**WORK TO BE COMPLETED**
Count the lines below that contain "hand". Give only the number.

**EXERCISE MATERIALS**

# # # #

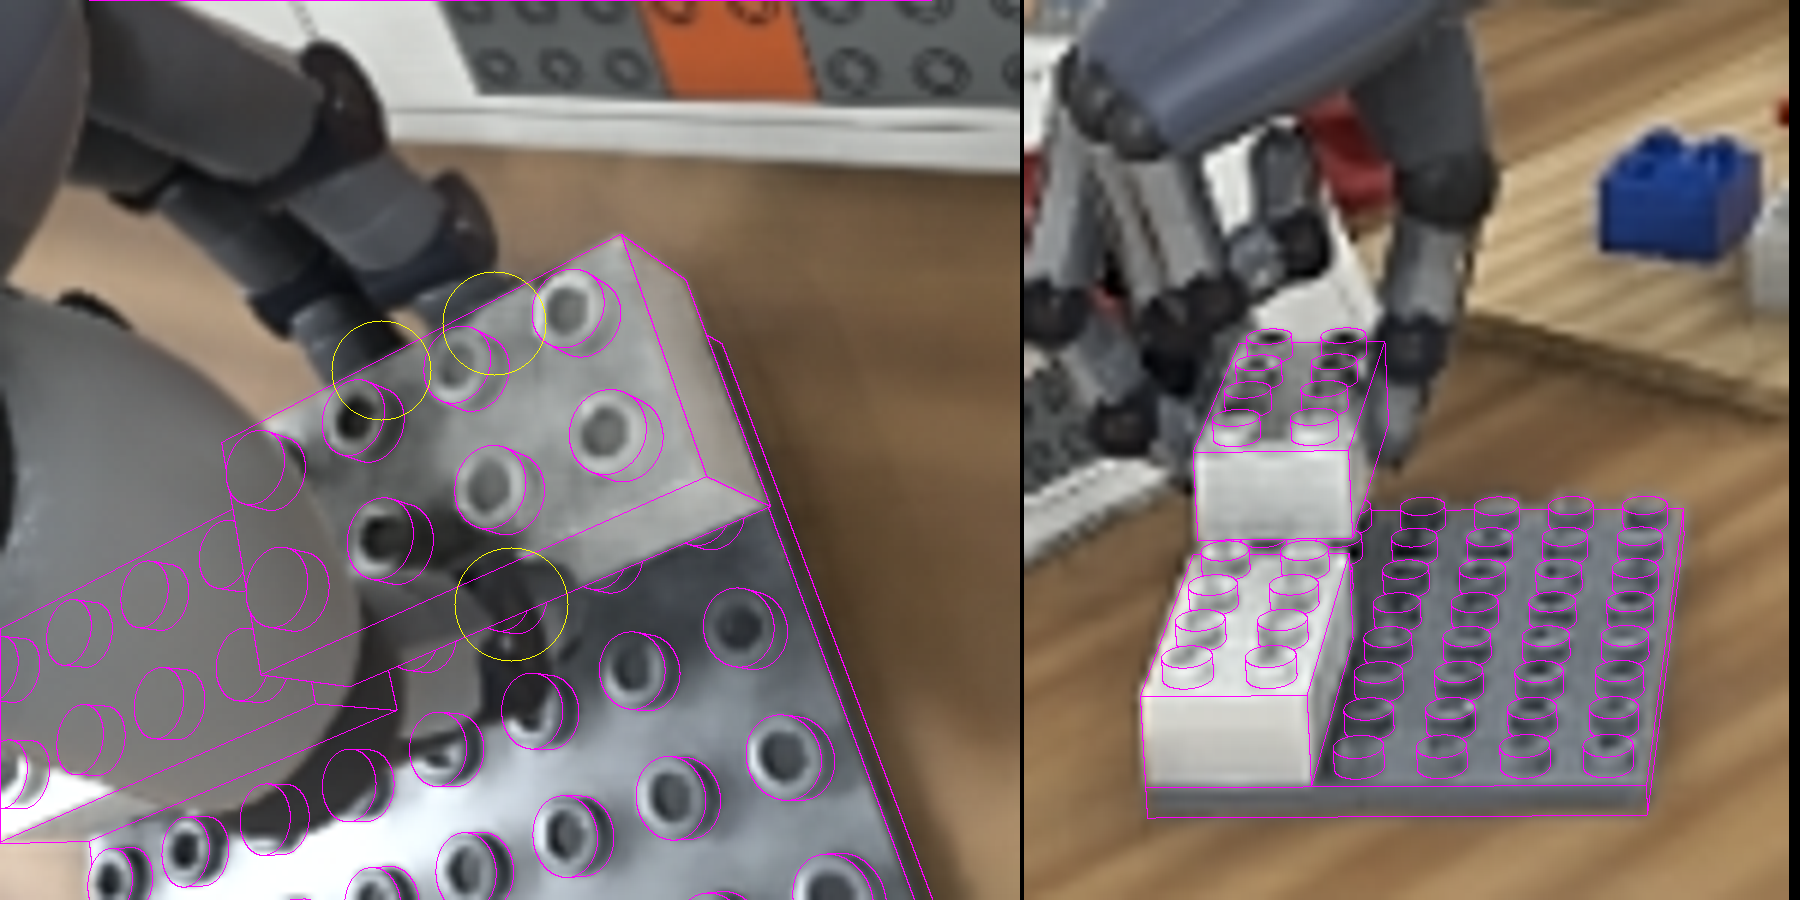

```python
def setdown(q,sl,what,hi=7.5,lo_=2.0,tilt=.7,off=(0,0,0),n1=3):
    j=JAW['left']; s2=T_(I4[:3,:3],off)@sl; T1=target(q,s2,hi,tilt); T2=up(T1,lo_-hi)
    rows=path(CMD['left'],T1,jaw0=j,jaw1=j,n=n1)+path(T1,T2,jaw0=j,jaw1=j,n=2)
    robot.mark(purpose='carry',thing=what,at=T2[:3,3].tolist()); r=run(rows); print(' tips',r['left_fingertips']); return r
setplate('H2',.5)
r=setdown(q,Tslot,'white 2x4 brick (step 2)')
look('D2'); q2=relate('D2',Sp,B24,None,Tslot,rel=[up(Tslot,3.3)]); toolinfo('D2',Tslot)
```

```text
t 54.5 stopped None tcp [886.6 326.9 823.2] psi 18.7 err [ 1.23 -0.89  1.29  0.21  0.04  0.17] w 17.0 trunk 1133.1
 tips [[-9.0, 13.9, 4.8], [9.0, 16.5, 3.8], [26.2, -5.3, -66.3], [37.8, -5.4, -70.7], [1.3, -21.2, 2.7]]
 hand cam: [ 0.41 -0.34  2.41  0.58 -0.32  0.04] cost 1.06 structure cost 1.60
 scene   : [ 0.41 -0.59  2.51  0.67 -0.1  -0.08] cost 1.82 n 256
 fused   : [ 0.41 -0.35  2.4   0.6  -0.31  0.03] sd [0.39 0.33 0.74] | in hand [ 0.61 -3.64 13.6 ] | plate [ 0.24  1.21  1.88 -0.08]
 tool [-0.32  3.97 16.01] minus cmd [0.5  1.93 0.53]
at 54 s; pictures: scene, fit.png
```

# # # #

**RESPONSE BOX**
2